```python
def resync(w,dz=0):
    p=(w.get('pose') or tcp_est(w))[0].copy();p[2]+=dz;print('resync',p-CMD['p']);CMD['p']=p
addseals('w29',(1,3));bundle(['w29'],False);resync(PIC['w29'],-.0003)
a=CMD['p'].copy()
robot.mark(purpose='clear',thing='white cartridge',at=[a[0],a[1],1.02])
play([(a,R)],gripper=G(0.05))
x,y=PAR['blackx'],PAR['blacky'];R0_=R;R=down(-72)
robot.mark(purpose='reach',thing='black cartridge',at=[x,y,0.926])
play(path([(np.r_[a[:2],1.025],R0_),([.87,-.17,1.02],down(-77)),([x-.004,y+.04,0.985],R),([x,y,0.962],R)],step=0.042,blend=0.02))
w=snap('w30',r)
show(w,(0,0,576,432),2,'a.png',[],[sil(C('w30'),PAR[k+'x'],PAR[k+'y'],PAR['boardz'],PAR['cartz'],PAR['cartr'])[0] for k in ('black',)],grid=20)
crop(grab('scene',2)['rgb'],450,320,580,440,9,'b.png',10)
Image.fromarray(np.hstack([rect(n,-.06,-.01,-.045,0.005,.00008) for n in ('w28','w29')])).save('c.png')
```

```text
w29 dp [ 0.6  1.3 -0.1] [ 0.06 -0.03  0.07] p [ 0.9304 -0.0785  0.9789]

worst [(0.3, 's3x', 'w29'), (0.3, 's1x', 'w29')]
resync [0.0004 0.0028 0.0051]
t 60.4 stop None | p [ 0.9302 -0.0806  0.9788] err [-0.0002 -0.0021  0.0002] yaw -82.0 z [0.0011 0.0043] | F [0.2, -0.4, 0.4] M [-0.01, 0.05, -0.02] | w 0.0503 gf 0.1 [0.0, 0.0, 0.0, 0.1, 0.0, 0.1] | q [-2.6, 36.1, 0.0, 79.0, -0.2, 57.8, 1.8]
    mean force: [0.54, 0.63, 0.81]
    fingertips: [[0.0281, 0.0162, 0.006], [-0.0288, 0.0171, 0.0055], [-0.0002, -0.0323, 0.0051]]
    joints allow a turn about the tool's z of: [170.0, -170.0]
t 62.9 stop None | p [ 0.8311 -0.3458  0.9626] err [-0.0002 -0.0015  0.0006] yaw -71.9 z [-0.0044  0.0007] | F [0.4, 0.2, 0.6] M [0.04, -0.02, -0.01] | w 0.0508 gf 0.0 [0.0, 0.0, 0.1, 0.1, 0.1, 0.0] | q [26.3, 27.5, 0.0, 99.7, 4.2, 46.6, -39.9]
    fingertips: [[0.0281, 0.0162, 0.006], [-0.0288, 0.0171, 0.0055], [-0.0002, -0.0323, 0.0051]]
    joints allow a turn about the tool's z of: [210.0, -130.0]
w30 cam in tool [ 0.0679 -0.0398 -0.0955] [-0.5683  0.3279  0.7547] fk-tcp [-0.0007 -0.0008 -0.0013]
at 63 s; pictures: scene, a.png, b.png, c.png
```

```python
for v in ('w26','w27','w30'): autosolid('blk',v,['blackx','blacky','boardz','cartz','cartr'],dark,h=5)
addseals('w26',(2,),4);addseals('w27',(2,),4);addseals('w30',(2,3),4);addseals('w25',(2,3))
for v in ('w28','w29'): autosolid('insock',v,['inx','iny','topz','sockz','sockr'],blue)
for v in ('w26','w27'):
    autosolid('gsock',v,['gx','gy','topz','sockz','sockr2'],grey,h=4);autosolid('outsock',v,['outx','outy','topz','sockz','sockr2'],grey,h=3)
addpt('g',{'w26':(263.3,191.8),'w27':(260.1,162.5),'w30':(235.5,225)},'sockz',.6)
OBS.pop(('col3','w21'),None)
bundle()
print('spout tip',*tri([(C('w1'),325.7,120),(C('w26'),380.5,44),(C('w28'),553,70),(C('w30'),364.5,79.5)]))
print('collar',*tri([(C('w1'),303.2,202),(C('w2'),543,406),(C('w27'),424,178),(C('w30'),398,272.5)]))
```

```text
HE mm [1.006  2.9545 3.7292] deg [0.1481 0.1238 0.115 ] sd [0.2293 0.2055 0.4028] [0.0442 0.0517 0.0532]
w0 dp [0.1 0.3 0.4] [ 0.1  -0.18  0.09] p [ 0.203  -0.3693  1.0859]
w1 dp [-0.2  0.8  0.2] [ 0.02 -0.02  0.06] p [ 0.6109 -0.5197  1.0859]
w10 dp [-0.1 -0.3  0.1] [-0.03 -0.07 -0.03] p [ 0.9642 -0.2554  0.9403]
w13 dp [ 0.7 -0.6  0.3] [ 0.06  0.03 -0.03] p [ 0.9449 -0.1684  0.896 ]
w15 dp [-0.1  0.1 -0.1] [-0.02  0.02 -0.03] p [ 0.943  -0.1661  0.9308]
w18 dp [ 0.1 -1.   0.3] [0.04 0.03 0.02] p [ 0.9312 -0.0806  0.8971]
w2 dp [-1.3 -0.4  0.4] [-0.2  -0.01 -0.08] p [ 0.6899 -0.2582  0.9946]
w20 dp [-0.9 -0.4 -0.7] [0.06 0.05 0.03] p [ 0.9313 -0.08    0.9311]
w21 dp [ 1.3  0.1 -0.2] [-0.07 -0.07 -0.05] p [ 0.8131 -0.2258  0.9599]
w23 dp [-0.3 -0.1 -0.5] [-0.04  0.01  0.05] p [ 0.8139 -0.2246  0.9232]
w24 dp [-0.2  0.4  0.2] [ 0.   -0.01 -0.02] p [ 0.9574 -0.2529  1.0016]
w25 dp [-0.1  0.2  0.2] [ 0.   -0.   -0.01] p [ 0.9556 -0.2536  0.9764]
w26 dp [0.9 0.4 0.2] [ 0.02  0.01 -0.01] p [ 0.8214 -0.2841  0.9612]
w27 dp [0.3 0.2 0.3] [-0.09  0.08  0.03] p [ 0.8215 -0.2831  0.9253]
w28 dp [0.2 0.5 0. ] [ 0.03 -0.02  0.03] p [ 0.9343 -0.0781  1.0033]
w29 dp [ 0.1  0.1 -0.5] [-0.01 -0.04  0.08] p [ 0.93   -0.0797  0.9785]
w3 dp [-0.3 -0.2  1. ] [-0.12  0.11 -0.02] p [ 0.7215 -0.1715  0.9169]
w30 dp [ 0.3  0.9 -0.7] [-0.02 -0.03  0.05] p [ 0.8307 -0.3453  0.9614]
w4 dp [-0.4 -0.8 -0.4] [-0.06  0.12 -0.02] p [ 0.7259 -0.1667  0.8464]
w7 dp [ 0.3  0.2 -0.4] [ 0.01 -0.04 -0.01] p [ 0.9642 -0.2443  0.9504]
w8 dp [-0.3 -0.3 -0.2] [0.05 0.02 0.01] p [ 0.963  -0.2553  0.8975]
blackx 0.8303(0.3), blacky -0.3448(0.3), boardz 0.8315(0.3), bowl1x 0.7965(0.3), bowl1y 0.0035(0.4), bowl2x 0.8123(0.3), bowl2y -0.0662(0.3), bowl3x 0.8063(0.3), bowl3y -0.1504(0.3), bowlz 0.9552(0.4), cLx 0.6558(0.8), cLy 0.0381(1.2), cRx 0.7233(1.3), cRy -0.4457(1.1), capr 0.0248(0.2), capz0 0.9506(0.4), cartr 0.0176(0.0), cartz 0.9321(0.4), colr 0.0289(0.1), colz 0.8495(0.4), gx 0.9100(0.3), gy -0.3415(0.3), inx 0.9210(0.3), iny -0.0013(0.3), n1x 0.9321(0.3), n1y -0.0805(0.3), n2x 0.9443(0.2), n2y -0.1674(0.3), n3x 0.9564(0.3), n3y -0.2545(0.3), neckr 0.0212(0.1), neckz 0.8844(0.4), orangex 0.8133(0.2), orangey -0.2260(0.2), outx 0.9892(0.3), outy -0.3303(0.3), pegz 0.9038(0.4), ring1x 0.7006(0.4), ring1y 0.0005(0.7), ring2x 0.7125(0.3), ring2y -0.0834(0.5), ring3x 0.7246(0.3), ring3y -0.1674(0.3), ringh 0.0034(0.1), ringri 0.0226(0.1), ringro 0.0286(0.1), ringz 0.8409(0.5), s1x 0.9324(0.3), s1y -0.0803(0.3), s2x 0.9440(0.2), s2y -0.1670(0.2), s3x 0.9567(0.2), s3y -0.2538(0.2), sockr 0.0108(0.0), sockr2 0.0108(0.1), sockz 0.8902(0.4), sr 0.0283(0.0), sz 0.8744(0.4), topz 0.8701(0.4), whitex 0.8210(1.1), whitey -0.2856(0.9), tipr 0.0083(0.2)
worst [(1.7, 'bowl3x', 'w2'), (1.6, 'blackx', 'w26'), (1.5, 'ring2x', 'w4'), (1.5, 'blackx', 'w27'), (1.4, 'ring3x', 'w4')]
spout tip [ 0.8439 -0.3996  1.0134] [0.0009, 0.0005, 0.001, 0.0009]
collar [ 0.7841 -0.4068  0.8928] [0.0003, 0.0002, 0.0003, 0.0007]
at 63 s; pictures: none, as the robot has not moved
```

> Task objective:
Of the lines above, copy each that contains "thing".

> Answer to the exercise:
robot.mark(purpose='clear',thing='white cartridge',at=[a[0],a[1],1.02])
robot.mark(purpose='reach',thing='black cartridge',at=[x,y,0.926])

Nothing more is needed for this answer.